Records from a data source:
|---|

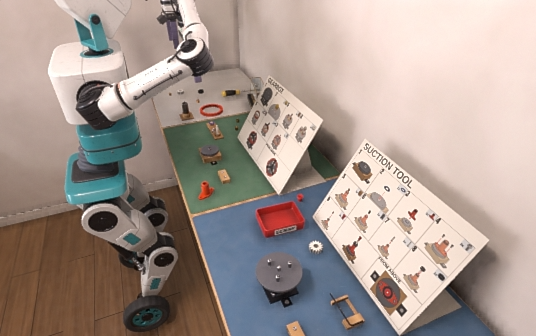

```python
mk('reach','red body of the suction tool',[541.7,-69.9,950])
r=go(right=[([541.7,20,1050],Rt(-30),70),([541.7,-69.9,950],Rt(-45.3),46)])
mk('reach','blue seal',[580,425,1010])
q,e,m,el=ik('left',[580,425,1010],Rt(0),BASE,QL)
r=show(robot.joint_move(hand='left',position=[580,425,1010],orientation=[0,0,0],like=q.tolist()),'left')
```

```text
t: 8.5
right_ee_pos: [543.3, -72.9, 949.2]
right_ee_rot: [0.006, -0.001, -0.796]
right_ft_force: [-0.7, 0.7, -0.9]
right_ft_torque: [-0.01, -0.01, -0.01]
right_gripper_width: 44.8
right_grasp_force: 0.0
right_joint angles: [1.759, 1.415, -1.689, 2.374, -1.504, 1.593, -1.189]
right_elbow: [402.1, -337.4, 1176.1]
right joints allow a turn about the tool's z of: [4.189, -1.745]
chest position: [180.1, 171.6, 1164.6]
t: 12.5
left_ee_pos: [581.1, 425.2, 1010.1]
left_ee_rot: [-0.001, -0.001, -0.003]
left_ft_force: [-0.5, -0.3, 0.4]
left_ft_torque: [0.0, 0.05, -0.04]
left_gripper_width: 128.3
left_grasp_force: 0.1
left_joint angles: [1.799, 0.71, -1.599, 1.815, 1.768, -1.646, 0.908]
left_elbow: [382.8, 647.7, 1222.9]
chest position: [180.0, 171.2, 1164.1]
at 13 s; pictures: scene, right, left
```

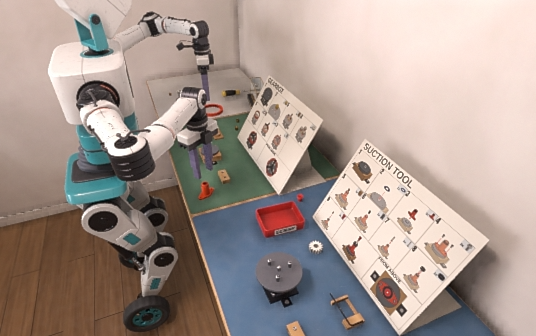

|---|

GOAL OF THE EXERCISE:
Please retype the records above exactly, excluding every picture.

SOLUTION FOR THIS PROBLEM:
```python
mk('reach','red body of the suction tool',[541.7,-69.9,950])
r=go(right=[([541.7,20,1050],Rt(-30),70),([541.7,-69.9,950],Rt(-45.3),46)])
mk('reach','blue seal',[580,425,1010])
q,e,m,el=ik('left',[580,425,1010],Rt(0),BASE,QL)
r=show(robot.joint_move(hand='left',position=[580,425,1010],orientation=[0,0,0],like=q.tolist()),'left')
```

```text
t: 8.5
right_ee_pos: [543.3, -72.9, 949.2]
right_ee_rot: [0.006, -0.001, -0.796]
right_ft_force: [-0.7, 0.7, -0.9]
right_ft_torque: [-0.01, -0.01, -0.01]
right_gripper_width: 44.8
right_grasp_force: 0.0
right_joint angles: [1.759, 1.415, -1.689, 2.374, -1.504, 1.593, -1.189]
right_elbow: [402.1, -337.4, 1176.1]
right joints allow a turn about the tool's z of: [4.189, -1.745]
chest position: [180.1, 171.6, 1164.6]
t: 12.5
left_ee_pos: [581.1, 425.2, 1010.1]
left_ee_rot: [-0.001, -0.001, -0.003]
left_ft_force: [-0.5, -0.3, 0.4]
left_ft_torque: [0.0, 0.05, -0.04]
left_gripper_width: 128.3
left_grasp_force: 0.1
left_joint angles: [1.799, 0.71, -1.599, 1.815, 1.768, -1.646, 0.908]
left_elbow: [382.8, 647.7, 1222.9]
chest position: [180.0, 171.2, 1164.1]
at 13 s; pictures: scene, right, left
```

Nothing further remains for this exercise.